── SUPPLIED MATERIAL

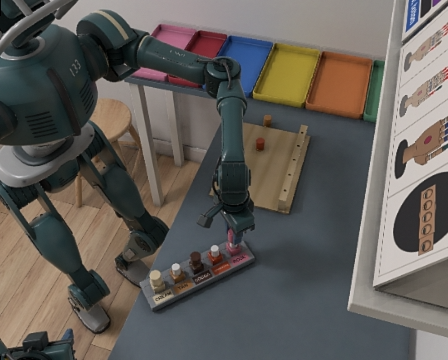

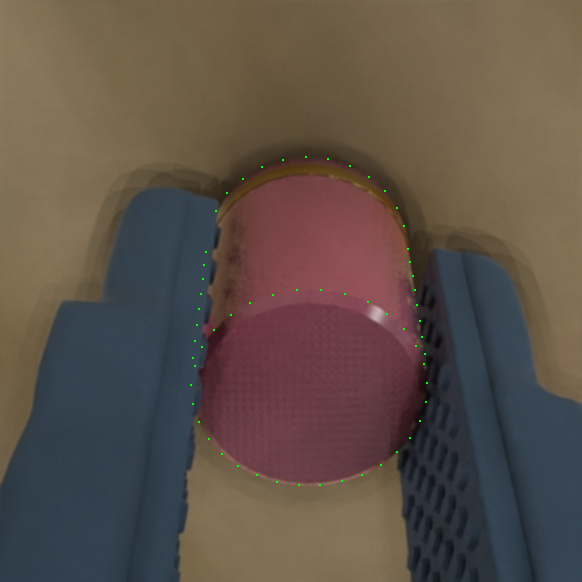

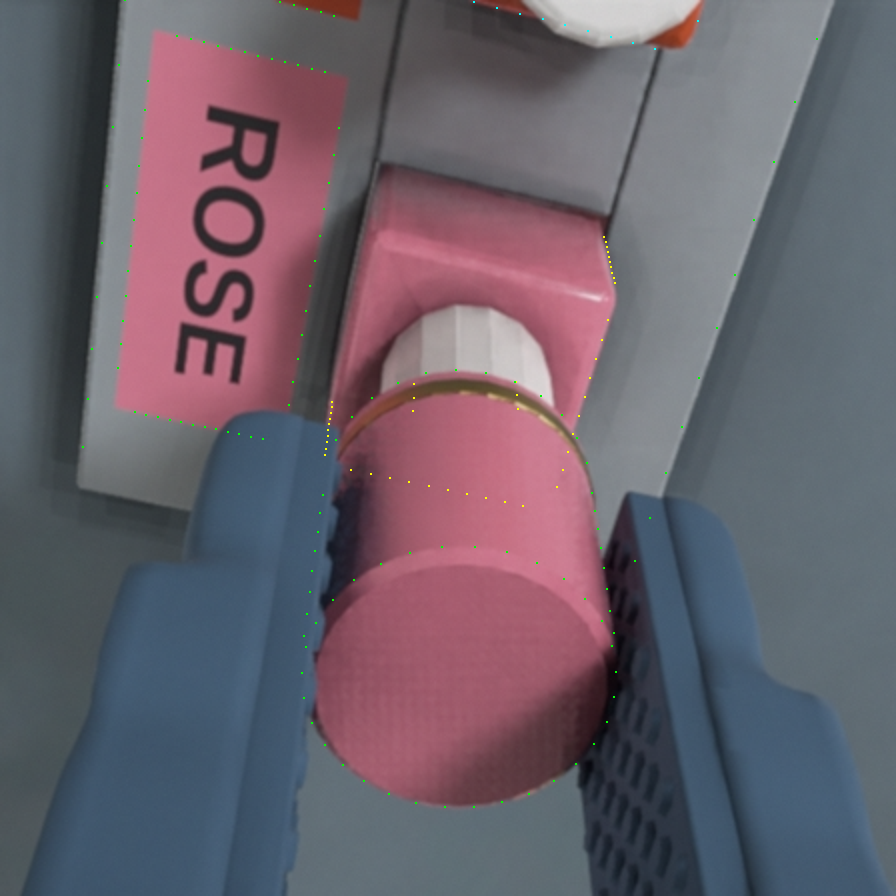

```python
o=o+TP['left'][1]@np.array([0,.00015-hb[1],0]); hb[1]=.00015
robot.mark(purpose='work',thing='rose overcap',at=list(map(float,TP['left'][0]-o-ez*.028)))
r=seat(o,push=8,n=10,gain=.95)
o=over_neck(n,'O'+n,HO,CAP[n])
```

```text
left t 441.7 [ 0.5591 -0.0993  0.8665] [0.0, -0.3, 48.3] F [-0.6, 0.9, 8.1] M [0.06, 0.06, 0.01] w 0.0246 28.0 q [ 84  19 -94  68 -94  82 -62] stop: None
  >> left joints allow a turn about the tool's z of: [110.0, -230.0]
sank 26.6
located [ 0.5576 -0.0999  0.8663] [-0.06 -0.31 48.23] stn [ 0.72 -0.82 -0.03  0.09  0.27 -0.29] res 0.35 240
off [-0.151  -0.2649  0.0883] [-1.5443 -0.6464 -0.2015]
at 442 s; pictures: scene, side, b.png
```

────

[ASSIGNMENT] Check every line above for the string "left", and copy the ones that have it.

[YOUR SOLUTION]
o=o+TP['left'][1]@np.array([0,.00015-hb[1],0]); hb[1]=.00015
robot.mark(purpose='work',thing='rose overcap',at=list(map(float,TP['left'][0]-o-ez*.028)))
left t 441.7 [ 0.5591 -0.0993  0.8665] [0.0, -0.3, 48.3] F [-0.6, 0.9, 8.1] M [0.06, 0.06, 0.01] w 0.0246 28.0 q [ 84  19 -94  68 -94  82 -62] stop: None
  >> left joints allow a turn about the tool's z of: [110.0, -230.0]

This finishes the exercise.